Crying again, Frank thought. He knew he’d been rude, getting up from the table, leaving Nancy alone as the dinner she made for them grew cold. But if he was going to be perfectly honest, he wasn’t sure that he cared. Sometimes, he thought, it was as if Nancy simply didn’t notice how hard he worked for this family of theirs. And even without Suzanne in the picture, he didn’t see how he could keep on living with the woman. She’d been beautiful once. She had worshipped him. But when he looked at her now, Frank could barely see the beauty that he had fallen in love with. And instead of admiring him, all that Nancy seemed to do now was nag.
Who was this woman who’d taken the place of the Nancy he’d married?
She’d be dead anyway inside of a week. And so what if she didn’t deserve what was coming her way? What did deserving mean anyway? Did Richard Raley deserve the millions he’d made off the government—made by shipping ice to a desert? Why did Raley deserve that money any more than Frank Howard did? He was a man who had spent his whole life taking care of Nancy, the kids, and their needs. But now, with the kids grown, hadn’t the time come for Frank to look out for himself and his own happiness?
If Frank could have divorced Nancy, he would have. But the time for that was years earlier, before he’d started siphoning money out of Richard Raley’s company. Frank couldn’t risk being found out. And he certainly couldn’t stomach the thought of spending another month—much less the rest of his life—with Nancy.

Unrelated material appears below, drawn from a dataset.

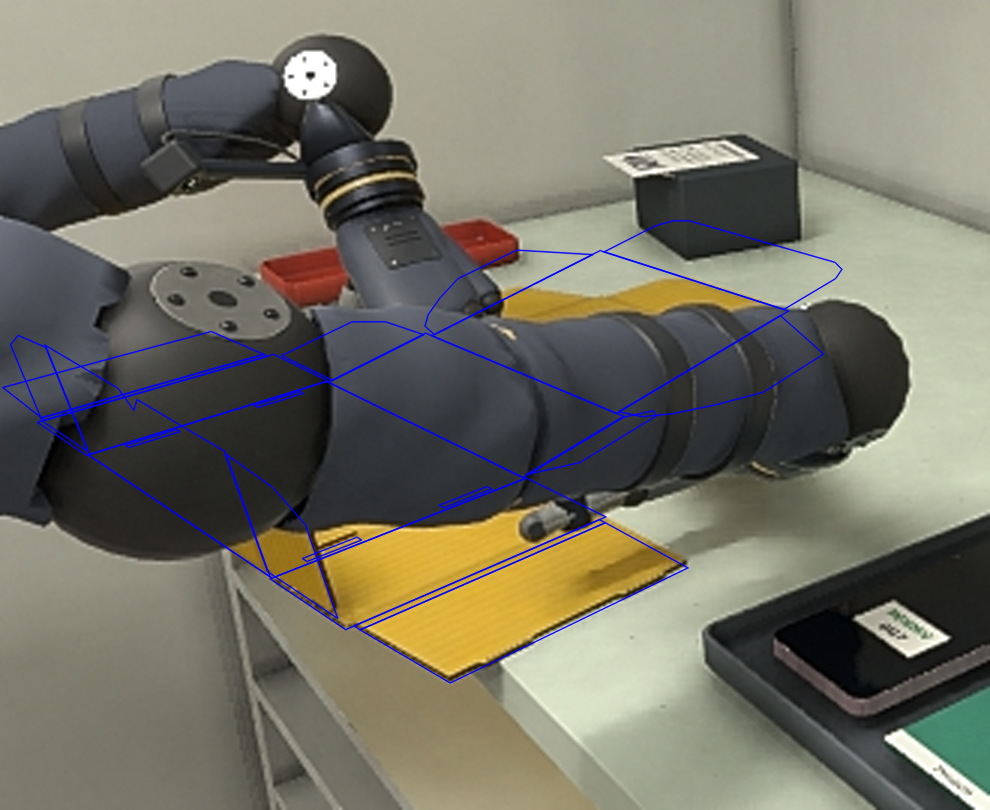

Frank could admit to himself now that he’d let Billie Earl Johnson get away with every excuse because, in his heart, he had hoped for a better solution. But years had gone by, with no other solutions presenting themselves. Life with Nancy was a lie—a lie that felt worse than death. And if someone had to die, why should it be Frank Howard?

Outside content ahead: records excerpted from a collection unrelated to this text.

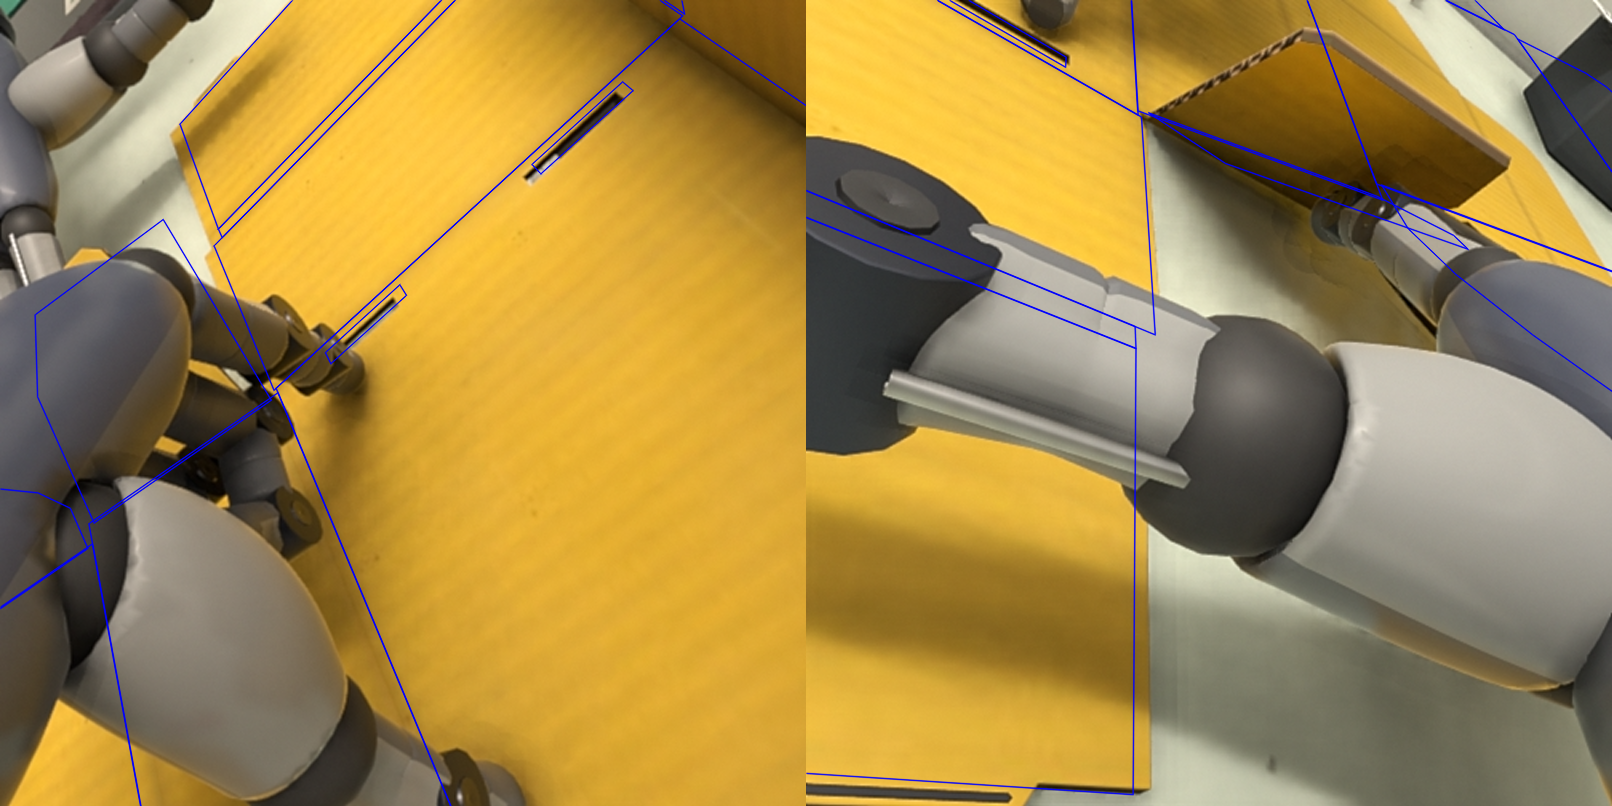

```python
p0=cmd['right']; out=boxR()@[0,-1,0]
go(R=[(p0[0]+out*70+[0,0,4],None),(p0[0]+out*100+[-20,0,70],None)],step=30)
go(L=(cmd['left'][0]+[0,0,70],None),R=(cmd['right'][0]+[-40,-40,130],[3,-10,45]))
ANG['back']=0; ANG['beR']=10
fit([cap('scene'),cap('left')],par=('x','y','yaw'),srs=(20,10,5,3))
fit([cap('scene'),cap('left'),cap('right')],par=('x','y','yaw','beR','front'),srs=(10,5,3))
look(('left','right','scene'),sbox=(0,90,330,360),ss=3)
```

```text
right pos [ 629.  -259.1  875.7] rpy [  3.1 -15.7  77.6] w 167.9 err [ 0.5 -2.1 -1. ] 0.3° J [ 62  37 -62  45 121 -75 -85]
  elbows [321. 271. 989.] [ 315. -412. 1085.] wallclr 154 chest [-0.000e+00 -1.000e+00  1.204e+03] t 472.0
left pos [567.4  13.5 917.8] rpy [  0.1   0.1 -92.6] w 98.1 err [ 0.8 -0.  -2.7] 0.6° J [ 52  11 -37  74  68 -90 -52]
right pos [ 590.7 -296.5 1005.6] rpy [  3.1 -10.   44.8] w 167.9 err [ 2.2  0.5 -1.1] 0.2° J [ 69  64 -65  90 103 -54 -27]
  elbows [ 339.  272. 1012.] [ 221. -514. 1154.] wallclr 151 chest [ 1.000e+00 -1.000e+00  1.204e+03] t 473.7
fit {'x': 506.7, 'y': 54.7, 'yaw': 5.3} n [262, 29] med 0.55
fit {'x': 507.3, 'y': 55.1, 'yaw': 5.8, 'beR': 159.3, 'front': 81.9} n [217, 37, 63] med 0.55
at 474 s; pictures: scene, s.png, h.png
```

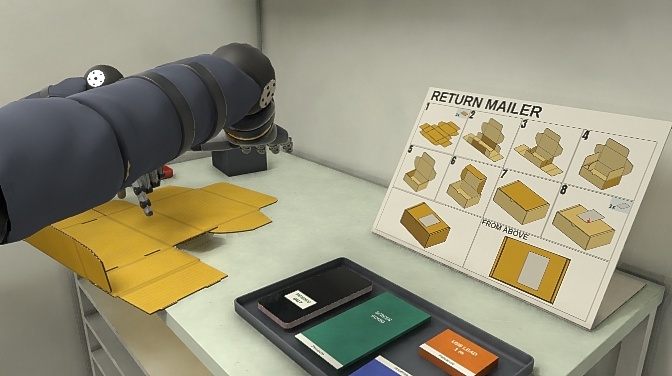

Frank was a preacher’s kid, not a killer. But ever since meeting Suzanne, he’d felt trapped—cornered like an animal—each time he’d come home to Carrollton and Nancy.
Everyone knew that cornered animals were not responsible for their actions. And that was the conclusion Frank had come to when he became aware of Nancy, still crying in the next room.
It made Frank resentful, the fact that he’d have to ask her forgiveness for taking the call, that he’d have to pretend to kiss and make up—that he’d have to spend one more night with the woman he wanted dead.